2004 novel by Isabel Allende

Forest of the Pygmies (El Bosque de los Pigmeos) is a 2004 novel by Chilean novelist Isabel Allende and a sequel to City of the Beasts and Kingdom of the Golden Dragon.

==Plot summary==
Kate Cold, an International Geographic reporter, is on safari in Kenya with her grandson Alex and his friend Nadia. They soon meet Angie Ninderera, a bold and seductive pilot, and Brother Fernando, a Catholic missionary who needs to reach a jungle-girt village called Ngoubé; its people are tended to by his friars. In a recent letter his friars described him their toil and the dangers they were facing due to the chiefs’ disesteem for their presence. Some time ago these chiefs—King Kosongo, commandant Mbembelé and sorcerer Sombe—seized Ngoubé, toppled its queen, and subjected its people to ceaseless attrition. Kate and her friends agree to help despite Fernando’s and Angie’s rows.

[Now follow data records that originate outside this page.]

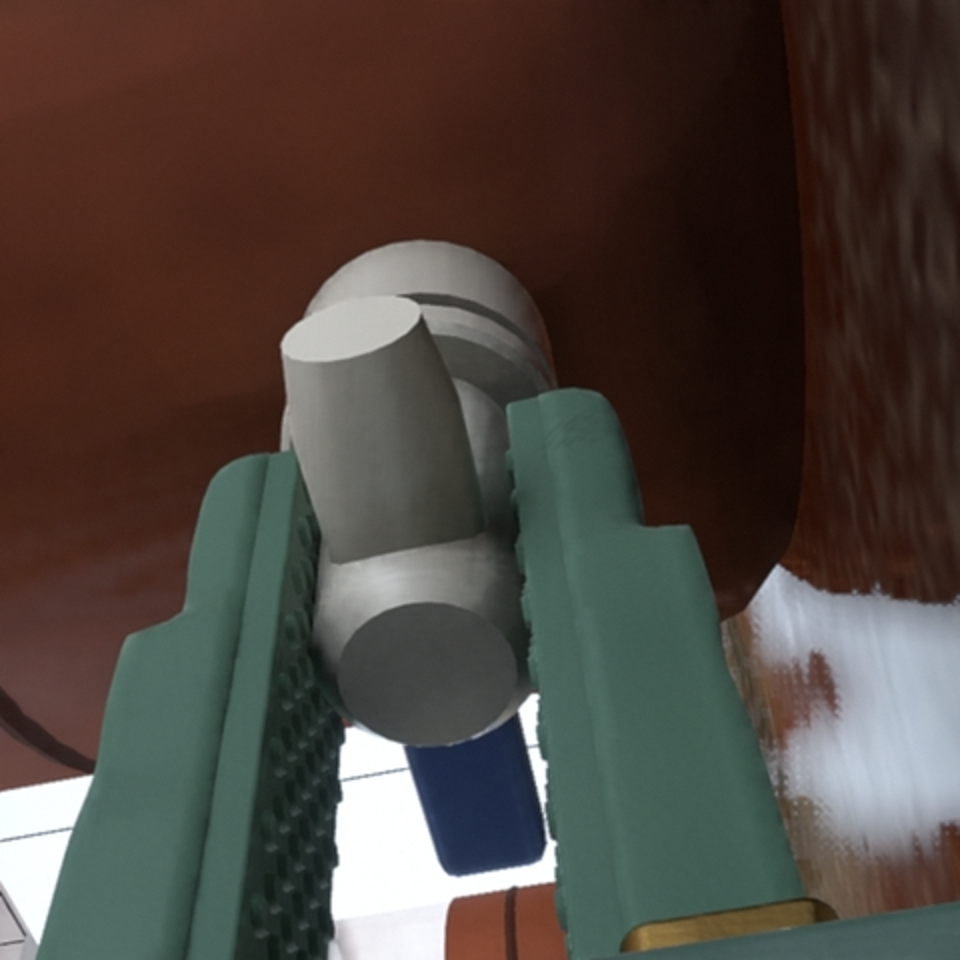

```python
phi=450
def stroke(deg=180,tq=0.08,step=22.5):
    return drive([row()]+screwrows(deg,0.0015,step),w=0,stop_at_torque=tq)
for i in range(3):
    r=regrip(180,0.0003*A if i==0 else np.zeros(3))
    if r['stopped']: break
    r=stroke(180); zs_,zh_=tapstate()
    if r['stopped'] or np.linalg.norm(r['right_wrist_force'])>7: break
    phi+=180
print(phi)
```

Once in the village, they masquerade as reporters who wish to interview the king on his “famed power and wisdom,” but Kosongo has them locked in a sentineled, empty hut. Nadia slinks out to the village’s women, who have been living in jail while the males have become cruel spies. She and Alex flee to find the queen and the pygmies, who all vow to mutiny.

A fleet-footed pygmy duels and tires the commandant, who is chased off by Alex in his jaguar form. Sombe appears to quell the revolt, but Nadia appears along with the queen and a group of powerful friends. The foe is vanquished, and when Angie removes his mask, it turns out that he, Mbembelé and Kosongo are one. The man is tossed to the crocodiles.

Fernando says he will help the locals rebuild their lives, and Angie succeeds in phoning a friend of hers, who agrees to pick up her and the others.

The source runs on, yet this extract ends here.